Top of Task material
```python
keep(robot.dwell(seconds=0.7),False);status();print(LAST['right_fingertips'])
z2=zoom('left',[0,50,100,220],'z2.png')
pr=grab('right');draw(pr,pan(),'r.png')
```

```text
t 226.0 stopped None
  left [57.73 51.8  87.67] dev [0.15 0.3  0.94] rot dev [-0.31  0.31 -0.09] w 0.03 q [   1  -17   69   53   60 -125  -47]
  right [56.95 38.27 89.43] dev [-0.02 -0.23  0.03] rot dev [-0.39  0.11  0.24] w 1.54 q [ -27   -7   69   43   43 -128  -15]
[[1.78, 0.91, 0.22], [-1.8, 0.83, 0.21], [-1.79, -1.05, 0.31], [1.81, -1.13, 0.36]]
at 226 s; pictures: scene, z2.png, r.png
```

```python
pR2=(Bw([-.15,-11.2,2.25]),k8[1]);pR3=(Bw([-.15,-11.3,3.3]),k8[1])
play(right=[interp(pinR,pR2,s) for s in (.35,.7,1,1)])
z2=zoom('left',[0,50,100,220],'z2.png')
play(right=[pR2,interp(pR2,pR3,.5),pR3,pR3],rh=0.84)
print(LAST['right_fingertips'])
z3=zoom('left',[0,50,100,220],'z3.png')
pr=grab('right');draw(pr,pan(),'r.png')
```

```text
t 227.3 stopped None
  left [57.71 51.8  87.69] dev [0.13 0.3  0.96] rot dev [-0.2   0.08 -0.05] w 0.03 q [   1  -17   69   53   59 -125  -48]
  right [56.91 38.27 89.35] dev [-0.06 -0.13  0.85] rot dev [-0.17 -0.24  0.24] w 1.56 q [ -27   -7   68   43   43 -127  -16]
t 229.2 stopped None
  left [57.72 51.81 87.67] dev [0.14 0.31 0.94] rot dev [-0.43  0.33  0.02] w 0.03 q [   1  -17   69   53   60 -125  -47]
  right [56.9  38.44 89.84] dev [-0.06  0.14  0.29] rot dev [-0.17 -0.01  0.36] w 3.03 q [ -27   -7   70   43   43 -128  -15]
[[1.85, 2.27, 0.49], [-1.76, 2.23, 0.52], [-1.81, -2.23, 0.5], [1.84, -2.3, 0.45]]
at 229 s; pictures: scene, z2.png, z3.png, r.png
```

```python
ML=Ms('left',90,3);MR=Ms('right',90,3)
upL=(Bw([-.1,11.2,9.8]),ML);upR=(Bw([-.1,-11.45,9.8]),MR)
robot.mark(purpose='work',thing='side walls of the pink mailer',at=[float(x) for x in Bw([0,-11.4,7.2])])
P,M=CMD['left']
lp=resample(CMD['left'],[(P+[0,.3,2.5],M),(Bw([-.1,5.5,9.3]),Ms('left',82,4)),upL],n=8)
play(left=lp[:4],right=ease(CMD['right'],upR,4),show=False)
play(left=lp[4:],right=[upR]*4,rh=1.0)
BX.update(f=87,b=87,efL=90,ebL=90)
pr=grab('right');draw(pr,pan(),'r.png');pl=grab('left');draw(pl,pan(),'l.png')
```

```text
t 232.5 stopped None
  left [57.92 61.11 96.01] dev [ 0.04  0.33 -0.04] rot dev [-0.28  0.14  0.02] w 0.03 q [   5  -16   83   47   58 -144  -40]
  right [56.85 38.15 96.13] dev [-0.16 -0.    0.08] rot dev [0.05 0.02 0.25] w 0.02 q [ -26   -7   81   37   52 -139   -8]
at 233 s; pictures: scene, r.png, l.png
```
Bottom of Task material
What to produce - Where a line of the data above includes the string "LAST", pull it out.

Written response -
keep(robot.dwell(seconds=0.7),False);status();print(LAST['right_fingertips'])
print(LAST['right_fingertips'])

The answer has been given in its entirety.